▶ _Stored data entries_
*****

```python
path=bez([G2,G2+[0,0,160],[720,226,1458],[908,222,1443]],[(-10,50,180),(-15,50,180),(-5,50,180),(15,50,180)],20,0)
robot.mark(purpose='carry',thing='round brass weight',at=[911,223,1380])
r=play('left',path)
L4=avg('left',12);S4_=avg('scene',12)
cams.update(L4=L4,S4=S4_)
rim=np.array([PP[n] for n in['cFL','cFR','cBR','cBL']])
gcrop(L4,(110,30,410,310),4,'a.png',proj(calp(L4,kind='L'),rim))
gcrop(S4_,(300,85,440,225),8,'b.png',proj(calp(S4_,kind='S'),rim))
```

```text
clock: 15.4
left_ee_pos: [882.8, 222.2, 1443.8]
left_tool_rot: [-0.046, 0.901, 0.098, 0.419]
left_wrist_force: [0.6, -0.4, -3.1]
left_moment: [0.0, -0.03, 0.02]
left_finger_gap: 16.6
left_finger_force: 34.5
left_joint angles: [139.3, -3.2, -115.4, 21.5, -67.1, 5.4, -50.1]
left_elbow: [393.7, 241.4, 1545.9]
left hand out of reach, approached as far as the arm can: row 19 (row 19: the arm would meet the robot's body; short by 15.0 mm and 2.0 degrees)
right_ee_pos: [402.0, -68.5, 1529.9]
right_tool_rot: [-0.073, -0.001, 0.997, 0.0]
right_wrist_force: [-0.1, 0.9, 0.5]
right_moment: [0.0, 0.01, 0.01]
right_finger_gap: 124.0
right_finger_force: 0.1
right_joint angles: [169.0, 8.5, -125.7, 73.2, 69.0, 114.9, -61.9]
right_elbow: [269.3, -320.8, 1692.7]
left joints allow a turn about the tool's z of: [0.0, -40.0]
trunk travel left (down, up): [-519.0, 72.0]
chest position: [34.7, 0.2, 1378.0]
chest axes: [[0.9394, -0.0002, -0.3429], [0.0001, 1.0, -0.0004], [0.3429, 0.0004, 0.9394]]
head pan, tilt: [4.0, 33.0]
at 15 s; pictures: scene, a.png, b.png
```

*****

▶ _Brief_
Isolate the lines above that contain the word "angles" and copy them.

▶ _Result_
left_joint angles: [139.3, -3.2, -115.4, 21.5, -67.1, 5.4, -50.1]
right_joint angles: [169.0, 8.5, -125.7, 73.2, 69.0, 114.9, -61.9]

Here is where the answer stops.